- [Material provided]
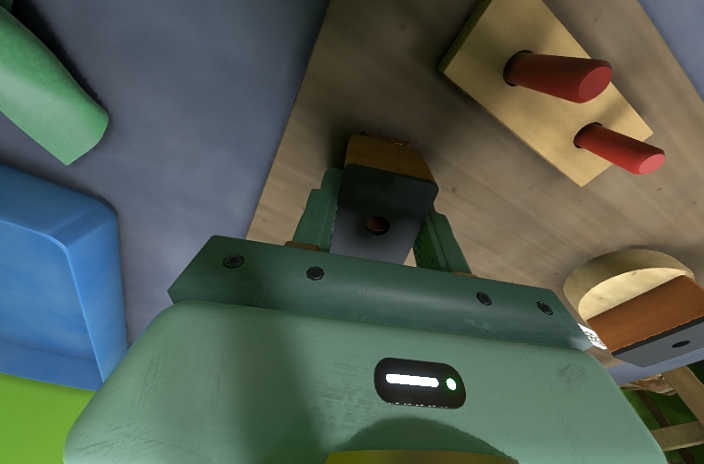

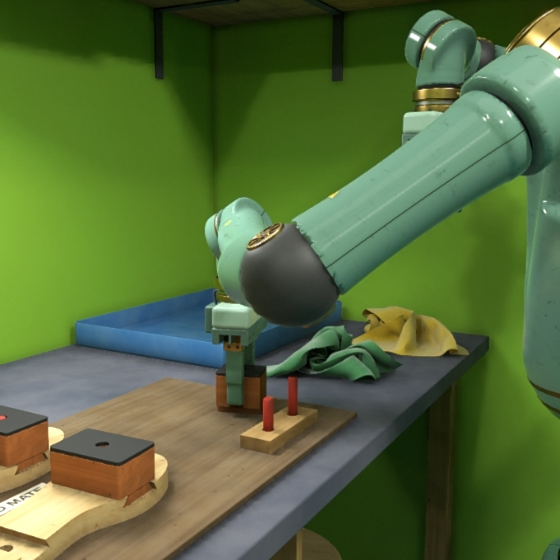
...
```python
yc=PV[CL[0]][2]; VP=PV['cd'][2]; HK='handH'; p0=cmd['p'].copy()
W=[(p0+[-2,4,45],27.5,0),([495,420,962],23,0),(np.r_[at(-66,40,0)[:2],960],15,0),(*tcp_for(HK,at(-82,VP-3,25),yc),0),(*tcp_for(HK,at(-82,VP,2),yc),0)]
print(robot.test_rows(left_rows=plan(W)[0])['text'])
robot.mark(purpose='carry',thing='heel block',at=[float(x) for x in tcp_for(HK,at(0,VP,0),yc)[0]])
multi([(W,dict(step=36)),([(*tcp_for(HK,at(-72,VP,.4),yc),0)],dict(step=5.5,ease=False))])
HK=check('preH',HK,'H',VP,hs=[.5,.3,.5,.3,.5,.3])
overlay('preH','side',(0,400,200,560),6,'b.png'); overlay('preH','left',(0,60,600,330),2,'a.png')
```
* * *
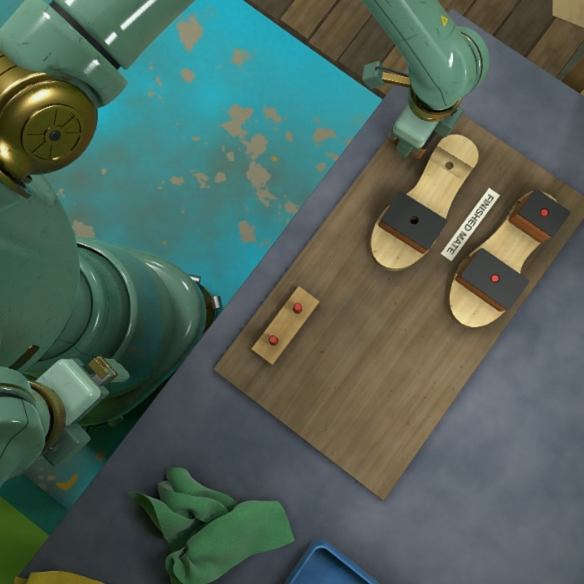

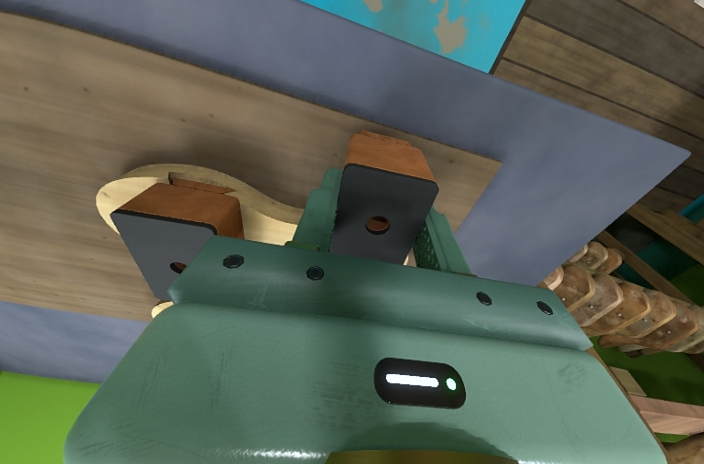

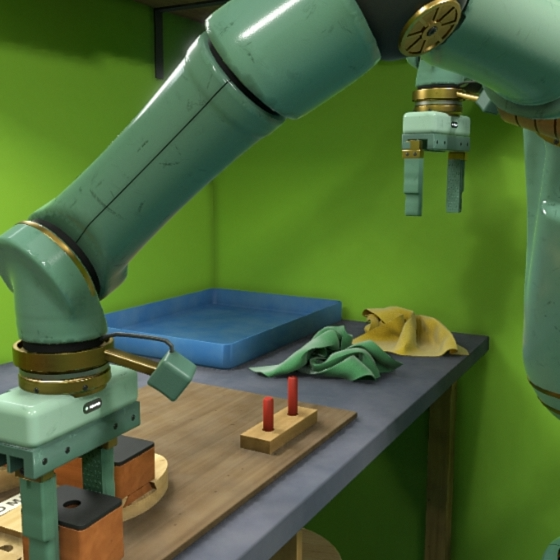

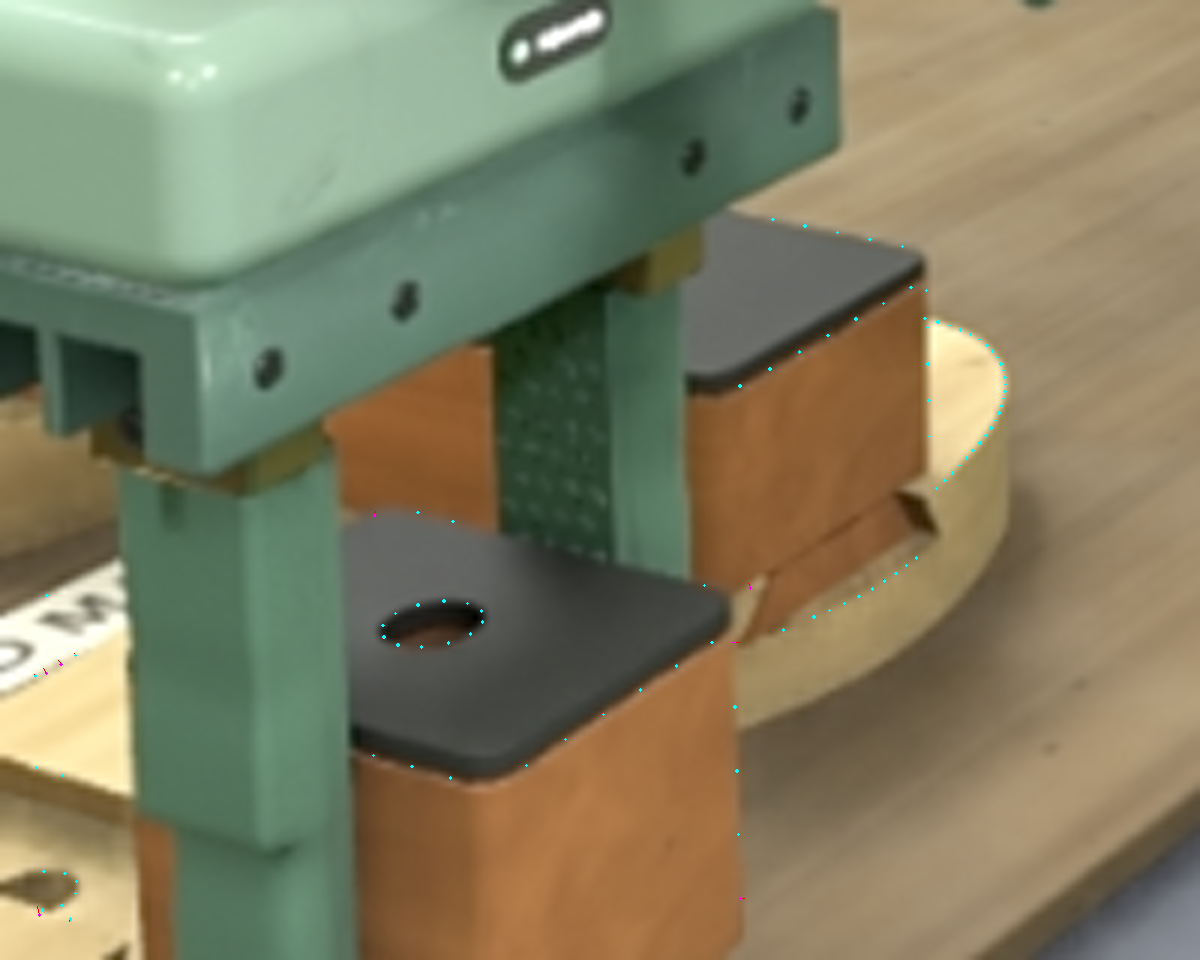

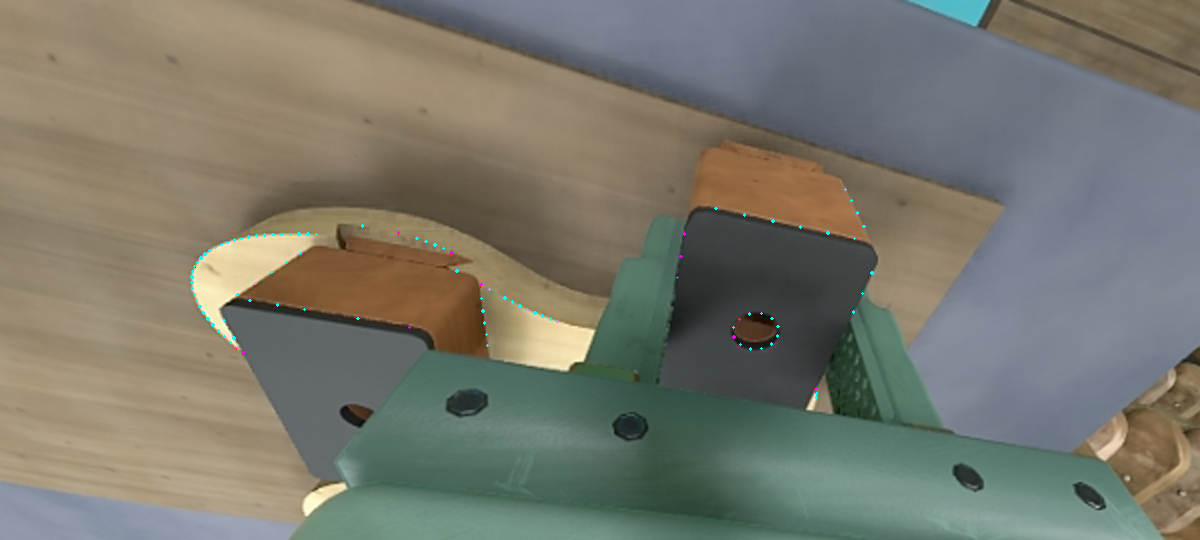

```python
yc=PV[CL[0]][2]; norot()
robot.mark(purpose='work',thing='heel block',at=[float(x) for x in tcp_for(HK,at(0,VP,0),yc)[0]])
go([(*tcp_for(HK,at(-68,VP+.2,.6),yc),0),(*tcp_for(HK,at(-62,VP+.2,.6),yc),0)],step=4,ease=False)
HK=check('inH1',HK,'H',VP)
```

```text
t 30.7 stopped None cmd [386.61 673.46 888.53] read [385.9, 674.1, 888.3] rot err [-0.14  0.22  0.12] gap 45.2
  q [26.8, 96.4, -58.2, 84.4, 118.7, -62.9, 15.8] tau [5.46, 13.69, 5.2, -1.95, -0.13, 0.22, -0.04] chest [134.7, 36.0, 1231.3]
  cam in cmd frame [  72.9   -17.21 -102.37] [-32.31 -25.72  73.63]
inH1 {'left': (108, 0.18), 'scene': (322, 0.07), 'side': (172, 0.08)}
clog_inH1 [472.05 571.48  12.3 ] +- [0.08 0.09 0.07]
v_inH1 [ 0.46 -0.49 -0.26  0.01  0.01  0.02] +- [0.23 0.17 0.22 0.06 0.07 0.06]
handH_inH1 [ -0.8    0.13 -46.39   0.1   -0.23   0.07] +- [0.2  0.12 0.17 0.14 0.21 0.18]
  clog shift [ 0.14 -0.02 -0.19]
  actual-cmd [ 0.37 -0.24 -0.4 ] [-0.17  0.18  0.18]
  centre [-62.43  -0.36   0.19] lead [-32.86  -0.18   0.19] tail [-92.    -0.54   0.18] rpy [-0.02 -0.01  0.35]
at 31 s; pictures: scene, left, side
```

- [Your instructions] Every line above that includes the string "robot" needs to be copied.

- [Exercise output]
print(robot.test_rows(left_rows=plan(W)[0])['text'])
robot.mark(purpose='carry',thing='heel block',at=[float(x) for x in tcp_for(HK,at(0,VP,0),yc)[0]])
robot.mark(purpose='work',thing='heel block',at=[float(x) for x in tcp_for(HK,at(0,VP,0),yc)[0]])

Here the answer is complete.